Two people wear masks when they visit the newly opened Japanese Olympic Museum near the New National Stadium on Sunday, March 23. February 2020, visit. In Tokyo (AP Photo / Jae C. Hong)
TOKYO – A senior member of the International Olympic Committee said Tuesday that if the Corona virus outbreak proves too dangerous to hold the Tokyo Olympics this summer, the organizers are more likely to cancel them entirely, than to postpone or postpone them.
Dick Pound, a former Canadian swimming master who has been with the IOC since 1978 and who has made him the longest serving member, estimates that there is a three-month – maybe a two-month – window to decide the fate of the Tokyo Olympics, which means that a decision could be postponed until the end of May.
"At and around this time, I would say people have to ask: & # 39; Is this under sufficient control so that we can be sure of going to Tokyo or not? & # 39;" he said in an exclusive interview with The Associated Press.
As the games drew closer, he said: “Many things have to happen. You need to start improving your security, your food, the Olympic Village and the hotels. The media people will build their studios there. "
If the IOC decides that the games cannot continue in Tokyo as planned, "you will likely see a cancellation," he said.
The virus outbreak that began two months ago in China has infected more than 80,000 people worldwide and killed over 2,700 people, the vast majority of them in China. But the virus has gained a foothold in South Korea, the Middle East and Europe, raising fear of a pandemic. Japan itself has reported four deaths.
Pfund encouraged athletes to continue training. Around 11,000 are expected for the Olympic Games, which will open on July 24, and 4,400 are expected for the Paralympics, which will open on August 25.
"As far as we all know, you will be in Tokyo," said Pound. “All signs indicate that things will continue as usual. So keep your focus on your sport and make sure the IOC doesn't put you in a pandemic situation. "
The modern Olympic Games of 1896 were only canceled during the war.
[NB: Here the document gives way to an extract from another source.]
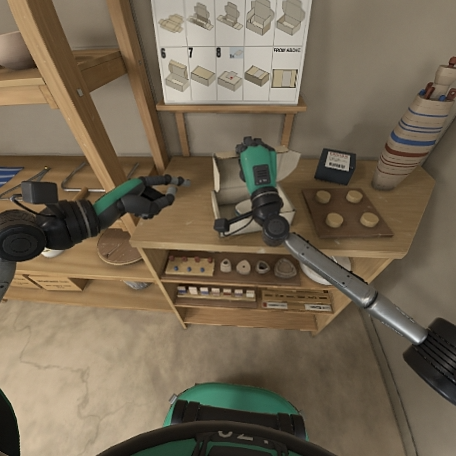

The 1940 Olympics were scheduled to take place in Tokyo, but were canceled due to Japan's war against China and World War II. The Rio Games in Brazil continued as planned in 2016 despite the outbreak of the Zika virus.
Pound reiterated the IOC's stance that it relies on consultations with the World Health Organization, a United Nations body, to take action.
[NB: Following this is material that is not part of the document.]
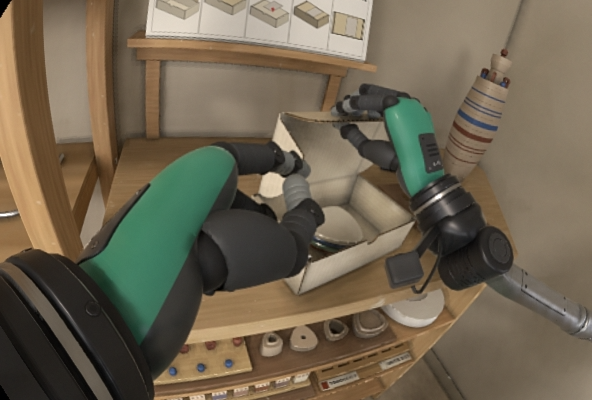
Regarding the possibility of a move, he said, "You just don't move anything in terms of the size and scale of the Olympics. There are so many moving parts, so many countries and different seasons, competition times and TV seasons. You can don't just say, "We'll do it in October."
Pound said moving to another city is also unlikely, "because there are few places in the world that could think of setting up facilities to invest in this short amount of time."
London mayoral candidate Shaun Bailey proposed the British capital as an alternative. Yuriko Koike, governor of Tokyo, suggested the offer was an attempt to use the virus for political purposes.
Pound said he would not prefer spreading Olympic events to other locations around the world, as this would not be an “Olympic Games”. You will end up with a number of world championships. "He also said that it was extremely difficult to spread out the various sports within a period of just a few months over a period of 17 days.
To hold the Tokyo Olympics, but to postpone them for a few months, should not please North American broadcasters, whose dates in the fall are packed with American professional football, college football, European football, basketball, baseball and ice hockey. Other world channels have also blocked traffic jams.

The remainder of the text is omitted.